- Directed by: Lee Ki-wook
- Story by: Lee Ki-wook
- Starring: Ma Dong-seok;
- Release date: 16 January 2014;
- Country: South Korea

= Murderer (2014 film) =

2014 South Korean film

Murderer (살인자) is a 2014 South Korean thriller film directed and written by Lee Ki-wook. The film was theatrically released on 16 January 2014.

It revolves around Joo-hyeop, a secret serial killer, who resolves to eliminate the only person who knows his true identity — his son's newfound friend.

==Premise==
In a quiet countryside, Joo-hyeop, concealing his dark past as a serial killer, watches anxiously as his son befriends a girl who unwittingly discovers his true identity. Fearing exposure, Joo-hyeop makes a chilling decision: the girl must be silenced to protect his fragile new life with his son.
== Cast ==
- Ma Dong-seok
- Ahn Do-gyu
- Kim Hyun-soo
- Kim Min-seo

== Production ==
The film is based on the real case of the serial killer Kang Ho-soon.

Lee Ki-Wook, however, explained at the release of the film: "I wasn't trying to tell a story about a murderer.
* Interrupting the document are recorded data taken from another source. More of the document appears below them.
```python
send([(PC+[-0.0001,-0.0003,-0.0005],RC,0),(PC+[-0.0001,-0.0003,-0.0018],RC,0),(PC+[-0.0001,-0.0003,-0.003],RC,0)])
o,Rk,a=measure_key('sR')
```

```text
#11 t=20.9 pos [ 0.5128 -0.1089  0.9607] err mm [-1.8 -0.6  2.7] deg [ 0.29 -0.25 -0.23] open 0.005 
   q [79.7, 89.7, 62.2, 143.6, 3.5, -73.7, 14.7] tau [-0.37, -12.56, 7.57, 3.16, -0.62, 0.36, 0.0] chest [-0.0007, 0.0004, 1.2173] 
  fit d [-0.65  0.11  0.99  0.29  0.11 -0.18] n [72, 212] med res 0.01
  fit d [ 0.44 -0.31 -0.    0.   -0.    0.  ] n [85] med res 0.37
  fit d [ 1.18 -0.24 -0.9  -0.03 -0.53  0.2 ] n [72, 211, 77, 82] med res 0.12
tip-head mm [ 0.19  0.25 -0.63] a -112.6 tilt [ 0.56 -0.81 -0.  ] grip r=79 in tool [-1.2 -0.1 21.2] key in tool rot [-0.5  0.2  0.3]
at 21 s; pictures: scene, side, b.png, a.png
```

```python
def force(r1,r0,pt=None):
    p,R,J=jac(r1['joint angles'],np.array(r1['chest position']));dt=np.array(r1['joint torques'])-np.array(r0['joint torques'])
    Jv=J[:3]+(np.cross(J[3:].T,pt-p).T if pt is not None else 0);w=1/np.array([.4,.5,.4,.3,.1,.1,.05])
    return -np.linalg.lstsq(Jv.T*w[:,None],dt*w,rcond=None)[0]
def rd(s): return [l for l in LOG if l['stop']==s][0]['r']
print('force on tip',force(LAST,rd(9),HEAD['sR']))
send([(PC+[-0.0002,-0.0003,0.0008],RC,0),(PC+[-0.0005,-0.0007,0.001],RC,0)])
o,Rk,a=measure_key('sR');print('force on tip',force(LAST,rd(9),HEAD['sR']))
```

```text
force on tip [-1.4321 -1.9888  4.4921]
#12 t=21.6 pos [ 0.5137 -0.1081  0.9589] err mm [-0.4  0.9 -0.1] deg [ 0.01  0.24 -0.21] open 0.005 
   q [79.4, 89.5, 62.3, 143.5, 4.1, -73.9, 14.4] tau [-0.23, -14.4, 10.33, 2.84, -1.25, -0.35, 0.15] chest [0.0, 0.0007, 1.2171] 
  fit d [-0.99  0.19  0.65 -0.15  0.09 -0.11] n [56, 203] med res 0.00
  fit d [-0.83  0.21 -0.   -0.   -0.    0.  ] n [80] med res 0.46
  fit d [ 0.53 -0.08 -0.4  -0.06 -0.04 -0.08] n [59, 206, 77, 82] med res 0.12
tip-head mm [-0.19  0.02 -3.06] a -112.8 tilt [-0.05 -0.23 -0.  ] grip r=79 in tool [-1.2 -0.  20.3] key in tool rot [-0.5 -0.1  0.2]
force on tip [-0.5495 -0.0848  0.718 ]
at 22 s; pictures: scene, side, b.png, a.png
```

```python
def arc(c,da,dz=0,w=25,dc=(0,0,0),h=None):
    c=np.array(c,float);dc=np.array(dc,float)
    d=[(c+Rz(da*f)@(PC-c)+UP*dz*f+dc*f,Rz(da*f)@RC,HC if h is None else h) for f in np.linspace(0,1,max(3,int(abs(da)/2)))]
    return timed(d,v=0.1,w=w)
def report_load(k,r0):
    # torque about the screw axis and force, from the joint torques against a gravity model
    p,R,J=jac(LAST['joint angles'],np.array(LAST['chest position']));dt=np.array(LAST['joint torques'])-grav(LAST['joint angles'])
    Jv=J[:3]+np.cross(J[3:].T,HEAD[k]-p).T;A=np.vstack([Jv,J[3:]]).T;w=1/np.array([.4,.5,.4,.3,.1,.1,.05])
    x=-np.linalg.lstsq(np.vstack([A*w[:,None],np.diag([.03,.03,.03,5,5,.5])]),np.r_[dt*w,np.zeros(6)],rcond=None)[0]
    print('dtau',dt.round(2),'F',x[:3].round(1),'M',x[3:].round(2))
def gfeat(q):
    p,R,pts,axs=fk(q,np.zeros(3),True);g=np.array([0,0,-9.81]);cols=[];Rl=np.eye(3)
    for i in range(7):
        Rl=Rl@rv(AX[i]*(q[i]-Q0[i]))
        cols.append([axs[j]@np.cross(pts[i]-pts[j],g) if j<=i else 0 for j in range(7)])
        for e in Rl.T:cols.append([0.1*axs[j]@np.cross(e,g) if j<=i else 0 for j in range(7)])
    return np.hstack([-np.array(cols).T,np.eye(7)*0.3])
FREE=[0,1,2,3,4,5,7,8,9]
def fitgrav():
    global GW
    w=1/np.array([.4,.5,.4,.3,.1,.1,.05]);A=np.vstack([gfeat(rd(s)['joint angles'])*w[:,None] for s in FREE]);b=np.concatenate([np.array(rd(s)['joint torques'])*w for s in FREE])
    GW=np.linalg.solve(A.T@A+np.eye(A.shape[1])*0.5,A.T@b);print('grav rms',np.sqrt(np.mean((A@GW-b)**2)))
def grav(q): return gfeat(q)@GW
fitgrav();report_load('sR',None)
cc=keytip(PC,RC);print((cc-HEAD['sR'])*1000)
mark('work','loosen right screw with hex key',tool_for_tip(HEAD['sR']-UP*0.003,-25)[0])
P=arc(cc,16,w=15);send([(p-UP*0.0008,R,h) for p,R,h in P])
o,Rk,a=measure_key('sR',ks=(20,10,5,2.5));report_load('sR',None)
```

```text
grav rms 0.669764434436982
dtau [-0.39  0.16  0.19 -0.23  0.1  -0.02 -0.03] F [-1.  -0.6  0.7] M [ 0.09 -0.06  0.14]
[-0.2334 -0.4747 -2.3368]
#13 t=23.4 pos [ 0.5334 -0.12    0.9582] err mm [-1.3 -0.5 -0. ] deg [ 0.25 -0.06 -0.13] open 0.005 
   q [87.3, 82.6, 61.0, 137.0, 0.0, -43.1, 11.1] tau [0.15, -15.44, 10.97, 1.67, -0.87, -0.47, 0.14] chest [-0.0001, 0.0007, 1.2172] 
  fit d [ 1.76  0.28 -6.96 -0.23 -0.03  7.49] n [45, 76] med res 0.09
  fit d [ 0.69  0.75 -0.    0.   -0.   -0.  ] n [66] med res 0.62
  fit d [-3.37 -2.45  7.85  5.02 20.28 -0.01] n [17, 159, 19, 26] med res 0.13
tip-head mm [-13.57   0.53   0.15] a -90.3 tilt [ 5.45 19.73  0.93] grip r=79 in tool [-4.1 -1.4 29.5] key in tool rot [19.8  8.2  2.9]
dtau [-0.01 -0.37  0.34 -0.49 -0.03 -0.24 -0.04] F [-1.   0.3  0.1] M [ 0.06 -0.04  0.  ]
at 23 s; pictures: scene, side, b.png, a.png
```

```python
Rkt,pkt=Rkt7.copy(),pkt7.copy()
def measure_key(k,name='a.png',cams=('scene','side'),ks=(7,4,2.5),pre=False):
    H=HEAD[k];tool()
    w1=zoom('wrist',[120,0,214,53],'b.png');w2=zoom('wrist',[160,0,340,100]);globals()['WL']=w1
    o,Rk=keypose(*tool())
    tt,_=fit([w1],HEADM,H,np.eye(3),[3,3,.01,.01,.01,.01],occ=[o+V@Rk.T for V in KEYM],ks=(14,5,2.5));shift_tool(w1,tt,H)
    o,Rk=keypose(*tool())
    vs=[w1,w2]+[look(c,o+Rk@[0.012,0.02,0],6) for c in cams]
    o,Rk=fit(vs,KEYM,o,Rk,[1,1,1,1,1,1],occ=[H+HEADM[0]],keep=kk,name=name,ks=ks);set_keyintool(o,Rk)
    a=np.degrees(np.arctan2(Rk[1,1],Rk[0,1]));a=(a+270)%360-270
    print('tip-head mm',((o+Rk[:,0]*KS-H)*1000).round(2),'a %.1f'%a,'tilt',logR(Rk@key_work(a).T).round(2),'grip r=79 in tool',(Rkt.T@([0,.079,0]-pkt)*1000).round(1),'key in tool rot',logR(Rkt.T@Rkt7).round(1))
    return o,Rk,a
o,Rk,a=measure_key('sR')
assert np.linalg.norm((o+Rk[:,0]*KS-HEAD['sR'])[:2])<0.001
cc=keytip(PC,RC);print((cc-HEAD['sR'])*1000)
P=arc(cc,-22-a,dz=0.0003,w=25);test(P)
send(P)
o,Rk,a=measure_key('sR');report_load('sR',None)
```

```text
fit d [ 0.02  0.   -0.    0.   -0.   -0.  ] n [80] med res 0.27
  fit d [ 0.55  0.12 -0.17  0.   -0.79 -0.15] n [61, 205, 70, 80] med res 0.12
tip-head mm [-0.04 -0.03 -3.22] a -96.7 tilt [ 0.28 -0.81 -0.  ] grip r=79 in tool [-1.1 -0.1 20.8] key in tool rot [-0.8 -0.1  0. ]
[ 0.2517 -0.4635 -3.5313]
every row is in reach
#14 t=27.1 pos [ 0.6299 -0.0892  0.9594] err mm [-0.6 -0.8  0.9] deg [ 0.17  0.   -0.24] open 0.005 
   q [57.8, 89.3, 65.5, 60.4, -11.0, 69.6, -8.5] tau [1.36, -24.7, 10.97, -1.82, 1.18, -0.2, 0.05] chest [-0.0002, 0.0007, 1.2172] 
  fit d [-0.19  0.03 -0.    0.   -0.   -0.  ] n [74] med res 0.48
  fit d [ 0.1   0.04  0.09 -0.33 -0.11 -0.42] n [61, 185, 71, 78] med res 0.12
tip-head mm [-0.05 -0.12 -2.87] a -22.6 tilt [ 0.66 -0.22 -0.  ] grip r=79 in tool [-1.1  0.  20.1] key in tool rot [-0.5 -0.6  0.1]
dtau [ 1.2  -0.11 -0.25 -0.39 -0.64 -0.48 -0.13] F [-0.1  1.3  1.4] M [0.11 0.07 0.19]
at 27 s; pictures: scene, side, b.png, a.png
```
The extreme metaphor of a bad adult was a murderer. Above all, I wanted to tell the story of innocent children who have to grow up under bad adults. This is a movie that started with the question of how an innocent son with a murderer father can accept his fate and how he can escape that fate."

== Reception ==
The film mainly attracted attention in relation to the real events depicted, according to The Chosun Ibo, that commented "Ironically, the role of the murderer in Murderer was played by Ma Dong-seok, who had mainly played detective roles so far."

"Based on the motif of the contradictory fatherly love of wanting to remain a good father to his son while committing a cruel crime, the film was completed with the even more powerful setting that the only girl who knows the identity of the killer happens to be his son's most precious friend. Murderer thus attracts attention by presenting a different perspective on serial killers", stated WowTv Korea.